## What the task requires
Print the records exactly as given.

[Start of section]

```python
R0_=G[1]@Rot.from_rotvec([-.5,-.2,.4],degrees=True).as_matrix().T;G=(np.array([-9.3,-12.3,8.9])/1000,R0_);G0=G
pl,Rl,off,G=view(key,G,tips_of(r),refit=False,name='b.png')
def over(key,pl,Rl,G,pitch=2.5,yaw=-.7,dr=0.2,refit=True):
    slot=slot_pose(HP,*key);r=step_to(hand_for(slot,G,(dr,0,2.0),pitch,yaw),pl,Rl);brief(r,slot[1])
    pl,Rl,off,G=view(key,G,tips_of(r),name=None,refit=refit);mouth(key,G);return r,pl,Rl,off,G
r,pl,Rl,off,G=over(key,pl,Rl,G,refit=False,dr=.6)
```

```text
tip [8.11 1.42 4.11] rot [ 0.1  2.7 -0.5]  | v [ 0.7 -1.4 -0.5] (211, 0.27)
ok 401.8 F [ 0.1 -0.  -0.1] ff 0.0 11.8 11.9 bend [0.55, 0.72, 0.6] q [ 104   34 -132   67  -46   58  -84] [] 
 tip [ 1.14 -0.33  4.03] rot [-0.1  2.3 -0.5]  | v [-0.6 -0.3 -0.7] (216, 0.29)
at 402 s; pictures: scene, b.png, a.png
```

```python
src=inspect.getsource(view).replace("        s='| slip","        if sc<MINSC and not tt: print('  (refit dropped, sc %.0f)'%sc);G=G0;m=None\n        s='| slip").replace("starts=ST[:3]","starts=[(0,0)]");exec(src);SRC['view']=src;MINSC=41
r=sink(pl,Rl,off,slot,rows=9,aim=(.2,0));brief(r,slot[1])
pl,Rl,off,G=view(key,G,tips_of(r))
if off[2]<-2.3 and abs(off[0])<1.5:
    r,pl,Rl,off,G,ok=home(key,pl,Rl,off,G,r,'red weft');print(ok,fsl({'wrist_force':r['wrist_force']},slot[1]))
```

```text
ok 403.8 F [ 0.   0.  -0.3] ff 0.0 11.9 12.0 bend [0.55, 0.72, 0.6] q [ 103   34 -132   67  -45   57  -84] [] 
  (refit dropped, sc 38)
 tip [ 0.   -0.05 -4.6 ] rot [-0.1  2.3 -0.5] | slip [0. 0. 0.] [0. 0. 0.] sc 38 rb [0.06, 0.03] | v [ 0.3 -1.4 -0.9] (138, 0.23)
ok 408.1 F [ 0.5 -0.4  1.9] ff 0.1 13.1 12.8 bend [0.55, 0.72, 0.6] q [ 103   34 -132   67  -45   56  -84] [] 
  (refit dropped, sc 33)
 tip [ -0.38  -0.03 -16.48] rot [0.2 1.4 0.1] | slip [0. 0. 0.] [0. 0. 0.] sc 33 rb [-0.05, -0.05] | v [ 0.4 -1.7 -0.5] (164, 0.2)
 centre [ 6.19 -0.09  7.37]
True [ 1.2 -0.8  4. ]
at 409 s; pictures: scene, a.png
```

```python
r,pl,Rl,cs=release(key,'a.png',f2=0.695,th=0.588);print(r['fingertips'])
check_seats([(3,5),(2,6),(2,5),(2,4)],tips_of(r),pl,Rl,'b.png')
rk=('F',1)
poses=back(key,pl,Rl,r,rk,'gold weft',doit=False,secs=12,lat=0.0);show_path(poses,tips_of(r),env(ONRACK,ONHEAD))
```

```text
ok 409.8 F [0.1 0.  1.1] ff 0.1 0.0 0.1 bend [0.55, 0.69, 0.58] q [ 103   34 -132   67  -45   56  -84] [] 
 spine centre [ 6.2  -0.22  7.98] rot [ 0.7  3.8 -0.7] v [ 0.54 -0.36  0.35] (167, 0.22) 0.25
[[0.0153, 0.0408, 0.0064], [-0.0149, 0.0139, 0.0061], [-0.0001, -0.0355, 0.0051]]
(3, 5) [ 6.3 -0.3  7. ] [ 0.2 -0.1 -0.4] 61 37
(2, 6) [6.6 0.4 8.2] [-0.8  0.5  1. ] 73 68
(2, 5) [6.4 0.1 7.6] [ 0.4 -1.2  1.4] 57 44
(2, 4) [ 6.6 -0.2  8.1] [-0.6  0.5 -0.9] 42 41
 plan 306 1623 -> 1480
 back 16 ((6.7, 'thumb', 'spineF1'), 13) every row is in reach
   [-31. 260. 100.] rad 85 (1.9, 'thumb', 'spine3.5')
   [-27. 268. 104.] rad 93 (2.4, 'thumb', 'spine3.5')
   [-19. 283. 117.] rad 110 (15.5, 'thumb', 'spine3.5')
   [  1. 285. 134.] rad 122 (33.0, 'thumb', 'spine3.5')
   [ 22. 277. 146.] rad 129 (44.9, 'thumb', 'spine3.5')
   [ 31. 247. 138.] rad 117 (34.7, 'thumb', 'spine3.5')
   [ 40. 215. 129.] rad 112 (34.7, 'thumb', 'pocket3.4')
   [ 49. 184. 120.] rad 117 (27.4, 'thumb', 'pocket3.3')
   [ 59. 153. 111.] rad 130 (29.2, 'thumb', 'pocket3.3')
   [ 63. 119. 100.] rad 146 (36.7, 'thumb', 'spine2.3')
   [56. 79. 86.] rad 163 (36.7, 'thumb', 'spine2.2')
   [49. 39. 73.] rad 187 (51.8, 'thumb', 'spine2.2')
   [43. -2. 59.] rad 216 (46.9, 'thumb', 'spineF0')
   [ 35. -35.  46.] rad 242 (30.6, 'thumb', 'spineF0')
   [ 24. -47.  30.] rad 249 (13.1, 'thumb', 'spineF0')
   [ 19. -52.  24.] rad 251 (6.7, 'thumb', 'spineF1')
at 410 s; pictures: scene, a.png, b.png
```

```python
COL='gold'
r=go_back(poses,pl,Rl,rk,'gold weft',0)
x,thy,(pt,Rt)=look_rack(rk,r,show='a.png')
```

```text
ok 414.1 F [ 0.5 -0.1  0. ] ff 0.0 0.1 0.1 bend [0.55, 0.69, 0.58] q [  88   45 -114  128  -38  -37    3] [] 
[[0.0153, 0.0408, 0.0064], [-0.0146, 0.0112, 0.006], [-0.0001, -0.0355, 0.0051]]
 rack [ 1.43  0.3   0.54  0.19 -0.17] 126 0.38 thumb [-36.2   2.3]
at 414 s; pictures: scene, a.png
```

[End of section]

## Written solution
```python
R0_=G[1]@Rot.from_rotvec([-.5,-.2,.4],degrees=True).as_matrix().T;G=(np.array([-9.3,-12.3,8.9])/1000,R0_);G0=G
pl,Rl,off,G=view(key,G,tips_of(r),refit=False,name='b.png')
def over(key,pl,Rl,G,pitch=2.5,yaw=-.7,dr=0.2,refit=True):
    slot=slot_pose(HP,*key);r=step_to(hand_for(slot,G,(dr,0,2.0),pitch,yaw),pl,Rl);brief(r,slot[1])
    pl,Rl,off,G=view(key,G,tips_of(r),name=None,refit=refit);mouth(key,G);return r,pl,Rl,off,G
r,pl,Rl,off,G=over(key,pl,Rl,G,refit=False,dr=.6)
```

```text
tip [8.11 1.42 4.11] rot [ 0.1  2.7 -0.5]  | v [ 0.7 -1.4 -0.5] (211, 0.27)
ok 401.8 F [ 0.1 -0.  -0.1] ff 0.0 11.8 11.9 bend [0.55, 0.72, 0.6] q [ 104   34 -132   67  -46   58  -84] [] 
 tip [ 1.14 -0.33  4.03] rot [-0.1  2.3 -0.5]  | v [-0.6 -0.3 -0.7] (216, 0.29)
at 402 s; pictures: scene, b.png, a.png
```

```python
src=inspect.getsource(view).replace("        s='| slip","        if sc<MINSC and not tt: print('  (refit dropped, sc %.0f)'%sc);G=G0;m=None\n        s='| slip").replace("starts=ST[:3]","starts=[(0,0)]");exec(src);SRC['view']=src;MINSC=41
r=sink(pl,Rl,off,slot,rows=9,aim=(.2,0));brief(r,slot[1])
pl,Rl,off,G=view(key,G,tips_of(r))
if off[2]<-2.3 and abs(off[0])<1.5:
    r,pl,Rl,off,G,ok=home(key,pl,Rl,off,G,r,'red weft');print(ok,fsl({'wrist_force':r['wrist_force']},slot[1]))
```

```text
ok 403.8 F [ 0.   0.  -0.3] ff 0.0 11.9 12.0 bend [0.55, 0.72, 0.6] q [ 103   34 -132   67  -45   57  -84] [] 
  (refit dropped, sc 38)
 tip [ 0.   -0.05 -4.6 ] rot [-0.1  2.3 -0.5] | slip [0. 0. 0.] [0. 0. 0.] sc 38 rb [0.06, 0.03] | v [ 0.3 -1.4 -0.9] (138, 0.23)
ok 408.1 F [ 0.5 -0.4  1.9] ff 0.1 13.1 12.8 bend [0.55, 0.72, 0.6] q [ 103   34 -132   67  -45   56  -84] [] 
  (refit dropped, sc 33)
 tip [ -0.38  -0.03 -16.48] rot [0.2 1.4 0.1] | slip [0. 0. 0.] [0. 0. 0.] sc 33 rb [-0.05, -0.05] | v [ 0.4 -1.7 -0.5] (164, 0.2)
 centre [ 6.19 -0.09  7.37]
True [ 1.2 -0.8  4. ]
at 409 s; pictures: scene, a.png
```

```python
r,pl,Rl,cs=release(key,'a.png',f2=0.695,th=0.588);print(r['fingertips'])
check_seats([(3,5),(2,6),(2,5),(2,4)],tips_of(r),pl,Rl,'b.png')
rk=('F',1)
poses=back(key,pl,Rl,r,rk,'gold weft',doit=False,secs=12,lat=0.0);show_path(poses,tips_of(r),env(ONRACK,ONHEAD))
```

```text
ok 409.8 F [0.1 0.  1.1] ff 0.1 0.0 0.1 bend [0.55, 0.69, 0.58] q [ 103   34 -132   67  -45   56  -84] [] 
 spine centre [ 6.2  -0.22  7.98] rot [ 0.7  3.8 -0.7] v [ 0.54 -0.36  0.35] (167, 0.22) 0.25
[[0.0153, 0.0408, 0.0064], [-0.0149, 0.0139, 0.0061], [-0.0001, -0.0355, 0.0051]]
(3, 5) [ 6.3 -0.3  7. ] [ 0.2 -0.1 -0.4] 61 37
(2, 6) [6.6 0.4 8.2] [-0.8  0.5  1. ] 73 68
(2, 5) [6.4 0.1 7.6] [ 0.4 -1.2  1.4] 57 44
(2, 4) [ 6.6 -0.2  8.1] [-0.6  0.5 -0.9] 42 41
 plan 306 1623 -> 1480
 back 16 ((6.7, 'thumb', 'spineF1'), 13) every row is in reach
   [-31. 260. 100.] rad 85 (1.9, 'thumb', 'spine3.5')
   [-27. 268. 104.] rad 93 (2.4, 'thumb', 'spine3.5')
   [-19. 283. 117.] rad 110 (15.5, 'thumb', 'spine3.5')
   [  1. 285. 134.] rad 122 (33.0, 'thumb', 'spine3.5')
   [ 22. 277. 146.] rad 129 (44.9, 'thumb', 'spine3.5')
   [ 31. 247. 138.] rad 117 (34.7, 'thumb', 'spine3.5')
   [ 40. 215. 129.] rad 112 (34.7, 'thumb', 'pocket3.4')
   [ 49. 184. 120.] rad 117 (27.4, 'thumb', 'pocket3.3')
   [ 59. 153. 111.] rad 130 (29.2, 'thumb', 'pocket3.3')
   [ 63. 119. 100.] rad 146 (36.7, 'thumb', 'spine2.3')
   [56. 79. 86.] rad 163 (36.7, 'thumb', 'spine2.2')
   [49. 39. 73.] rad 187 (51.8, 'thumb', 'spine2.2')
   [43. -2. 59.] rad 216 (46.9, 'thumb', 'spineF0')
   [ 35. -35.  46.] rad 242 (30.6, 'thumb', 'spineF0')
   [ 24. -47.  30.] rad 249 (13.1, 'thumb', 'spineF0')
   [ 19. -52.  24.] rad 251 (6.7, 'thumb', 'spineF1')
at 410 s; pictures: scene, a.png, b.png
```

```python
COL='gold'
r=go_back(poses,pl,Rl,rk,'gold weft',0)
x,thy,(pt,Rt)=look_rack(rk,r,show='a.png')
```

```text
ok 414.1 F [ 0.5 -0.1  0. ] ff 0.0 0.1 0.1 bend [0.55, 0.69, 0.58] q [  88   45 -114  128  -38  -37    3] [] 
[[0.0153, 0.0408, 0.0064], [-0.0146, 0.0112, 0.006], [-0.0001, -0.0355, 0.0051]]
 rack [ 1.43  0.3   0.54  0.19 -0.17] 126 0.38 thumb [-36.2   2.3]
at 414 s; pictures: scene, a.png
```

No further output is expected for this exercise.